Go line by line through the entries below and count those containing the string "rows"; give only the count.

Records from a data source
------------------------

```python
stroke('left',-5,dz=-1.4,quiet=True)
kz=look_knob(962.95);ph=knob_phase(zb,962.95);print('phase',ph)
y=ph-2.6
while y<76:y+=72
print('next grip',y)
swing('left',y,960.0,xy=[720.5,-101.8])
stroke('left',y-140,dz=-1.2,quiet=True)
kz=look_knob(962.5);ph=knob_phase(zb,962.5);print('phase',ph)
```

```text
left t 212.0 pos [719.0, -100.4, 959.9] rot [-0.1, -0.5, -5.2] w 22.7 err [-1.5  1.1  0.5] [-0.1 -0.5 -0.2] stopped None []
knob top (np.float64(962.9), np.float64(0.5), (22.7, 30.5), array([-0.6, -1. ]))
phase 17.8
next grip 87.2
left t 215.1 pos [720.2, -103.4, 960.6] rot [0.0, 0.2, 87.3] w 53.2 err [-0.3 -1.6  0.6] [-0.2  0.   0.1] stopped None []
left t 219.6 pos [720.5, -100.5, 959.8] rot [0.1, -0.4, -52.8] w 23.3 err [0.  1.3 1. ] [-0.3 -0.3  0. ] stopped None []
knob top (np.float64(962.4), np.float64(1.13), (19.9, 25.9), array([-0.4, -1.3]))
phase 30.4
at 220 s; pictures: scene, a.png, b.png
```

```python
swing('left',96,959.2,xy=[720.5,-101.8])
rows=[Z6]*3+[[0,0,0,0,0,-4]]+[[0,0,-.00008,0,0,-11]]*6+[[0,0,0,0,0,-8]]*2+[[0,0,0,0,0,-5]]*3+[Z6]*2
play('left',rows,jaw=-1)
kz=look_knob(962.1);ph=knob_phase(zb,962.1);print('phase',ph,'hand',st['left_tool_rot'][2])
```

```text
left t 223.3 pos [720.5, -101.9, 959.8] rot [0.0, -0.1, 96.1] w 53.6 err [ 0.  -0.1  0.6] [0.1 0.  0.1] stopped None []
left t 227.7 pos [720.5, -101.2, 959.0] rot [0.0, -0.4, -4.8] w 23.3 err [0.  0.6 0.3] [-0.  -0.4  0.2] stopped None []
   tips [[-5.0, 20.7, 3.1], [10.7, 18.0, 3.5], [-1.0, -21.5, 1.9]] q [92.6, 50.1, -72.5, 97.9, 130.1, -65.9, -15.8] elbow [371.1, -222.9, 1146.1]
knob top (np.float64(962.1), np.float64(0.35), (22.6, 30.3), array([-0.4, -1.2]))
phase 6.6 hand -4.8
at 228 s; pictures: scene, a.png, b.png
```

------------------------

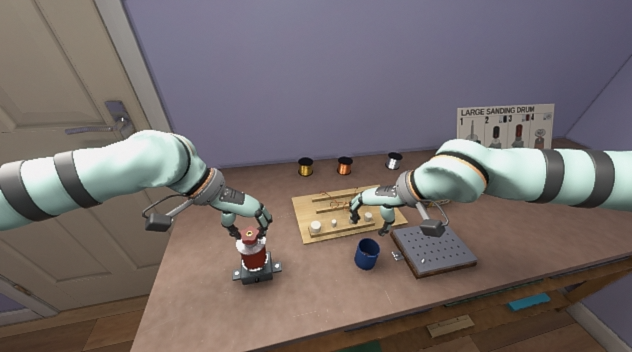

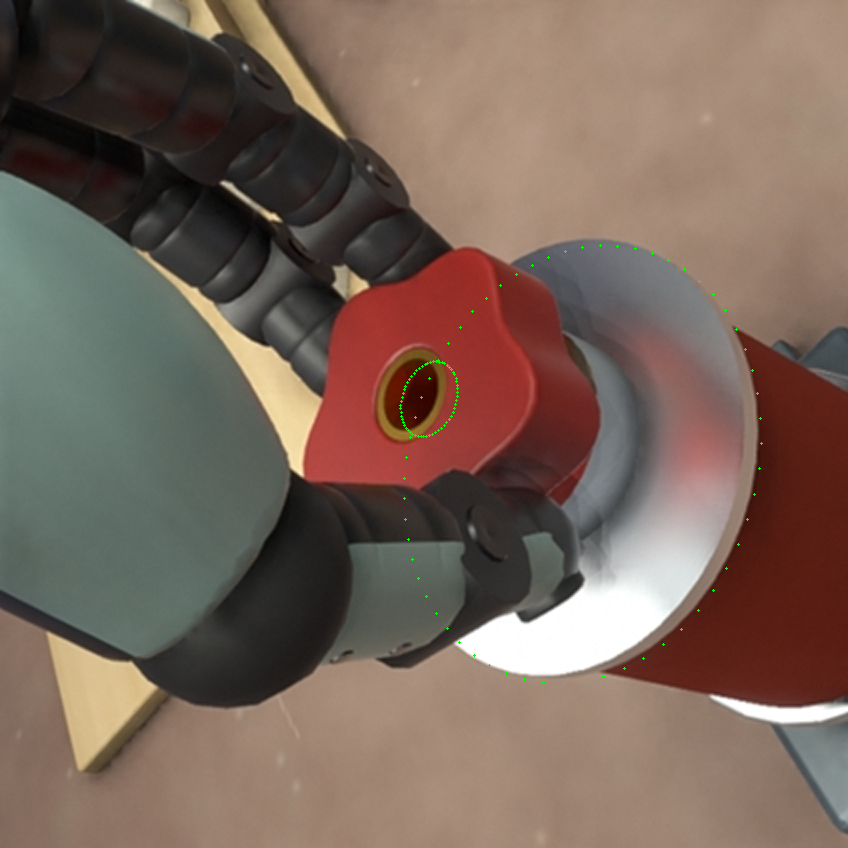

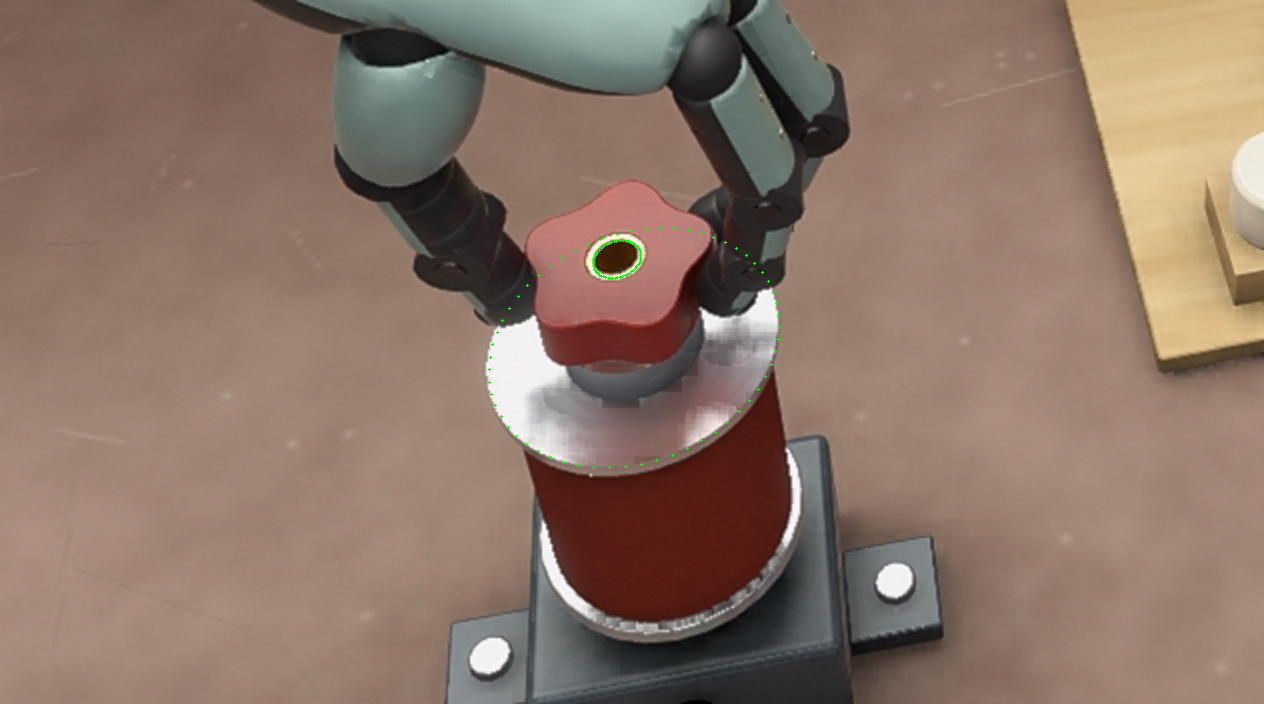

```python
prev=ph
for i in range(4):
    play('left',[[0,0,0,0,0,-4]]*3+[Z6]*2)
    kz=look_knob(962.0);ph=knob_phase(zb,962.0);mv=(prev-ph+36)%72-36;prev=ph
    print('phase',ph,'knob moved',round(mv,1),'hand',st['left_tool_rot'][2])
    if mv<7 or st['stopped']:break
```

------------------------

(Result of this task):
2